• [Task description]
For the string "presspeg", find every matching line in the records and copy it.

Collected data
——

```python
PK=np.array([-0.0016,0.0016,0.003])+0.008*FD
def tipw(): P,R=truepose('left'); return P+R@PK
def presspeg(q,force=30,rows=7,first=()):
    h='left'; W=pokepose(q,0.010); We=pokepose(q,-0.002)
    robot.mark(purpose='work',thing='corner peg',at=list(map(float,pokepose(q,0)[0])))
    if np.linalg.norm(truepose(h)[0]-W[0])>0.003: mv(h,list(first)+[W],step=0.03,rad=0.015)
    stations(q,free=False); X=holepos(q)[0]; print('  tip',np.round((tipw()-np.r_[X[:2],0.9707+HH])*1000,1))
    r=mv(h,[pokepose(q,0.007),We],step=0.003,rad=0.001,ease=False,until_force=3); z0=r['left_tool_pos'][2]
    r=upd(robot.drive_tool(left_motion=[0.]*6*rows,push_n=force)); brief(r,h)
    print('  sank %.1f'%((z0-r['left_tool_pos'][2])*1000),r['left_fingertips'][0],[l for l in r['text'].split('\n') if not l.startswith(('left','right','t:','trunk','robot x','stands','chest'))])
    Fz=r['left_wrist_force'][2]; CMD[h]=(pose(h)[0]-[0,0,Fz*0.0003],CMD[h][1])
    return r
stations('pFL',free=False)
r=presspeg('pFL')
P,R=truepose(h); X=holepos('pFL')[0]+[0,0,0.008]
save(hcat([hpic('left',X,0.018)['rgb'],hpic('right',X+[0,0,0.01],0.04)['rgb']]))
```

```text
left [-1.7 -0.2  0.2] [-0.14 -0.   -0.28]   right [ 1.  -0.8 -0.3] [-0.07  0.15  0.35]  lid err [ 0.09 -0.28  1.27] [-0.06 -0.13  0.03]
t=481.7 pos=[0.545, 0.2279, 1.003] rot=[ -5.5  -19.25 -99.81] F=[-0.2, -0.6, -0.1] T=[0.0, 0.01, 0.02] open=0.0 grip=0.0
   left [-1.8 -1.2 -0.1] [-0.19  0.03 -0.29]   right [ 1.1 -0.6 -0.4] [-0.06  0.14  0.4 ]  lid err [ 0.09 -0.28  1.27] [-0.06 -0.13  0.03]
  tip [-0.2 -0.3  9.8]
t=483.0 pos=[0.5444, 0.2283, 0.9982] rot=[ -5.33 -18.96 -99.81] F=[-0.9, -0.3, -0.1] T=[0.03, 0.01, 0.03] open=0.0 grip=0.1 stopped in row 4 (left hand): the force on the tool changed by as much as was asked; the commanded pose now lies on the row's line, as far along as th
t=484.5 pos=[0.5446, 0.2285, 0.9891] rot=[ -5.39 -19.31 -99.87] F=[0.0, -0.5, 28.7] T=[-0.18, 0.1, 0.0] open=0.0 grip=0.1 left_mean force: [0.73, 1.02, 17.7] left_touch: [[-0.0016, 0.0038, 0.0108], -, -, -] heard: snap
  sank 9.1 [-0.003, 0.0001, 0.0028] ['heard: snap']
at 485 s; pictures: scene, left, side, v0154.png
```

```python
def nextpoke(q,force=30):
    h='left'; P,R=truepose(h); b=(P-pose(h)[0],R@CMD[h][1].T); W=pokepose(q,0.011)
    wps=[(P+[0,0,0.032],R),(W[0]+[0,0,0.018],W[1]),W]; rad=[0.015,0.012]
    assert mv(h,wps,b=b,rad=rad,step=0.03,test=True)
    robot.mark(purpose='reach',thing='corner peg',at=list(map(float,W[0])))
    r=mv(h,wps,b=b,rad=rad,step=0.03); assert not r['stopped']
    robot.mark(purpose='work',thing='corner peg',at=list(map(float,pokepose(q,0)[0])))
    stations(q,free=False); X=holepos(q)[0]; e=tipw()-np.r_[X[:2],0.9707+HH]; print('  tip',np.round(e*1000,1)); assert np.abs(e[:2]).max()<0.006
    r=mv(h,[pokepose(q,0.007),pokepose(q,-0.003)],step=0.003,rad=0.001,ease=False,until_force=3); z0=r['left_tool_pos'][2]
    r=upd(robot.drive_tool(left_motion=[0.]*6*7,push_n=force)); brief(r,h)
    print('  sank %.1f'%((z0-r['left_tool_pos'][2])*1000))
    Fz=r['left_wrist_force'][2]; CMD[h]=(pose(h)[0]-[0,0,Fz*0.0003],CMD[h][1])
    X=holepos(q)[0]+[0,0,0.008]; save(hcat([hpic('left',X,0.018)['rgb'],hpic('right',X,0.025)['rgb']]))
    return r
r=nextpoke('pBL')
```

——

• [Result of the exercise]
def presspeg(q,force=30,rows=7,first=()):
r=presspeg('pFL')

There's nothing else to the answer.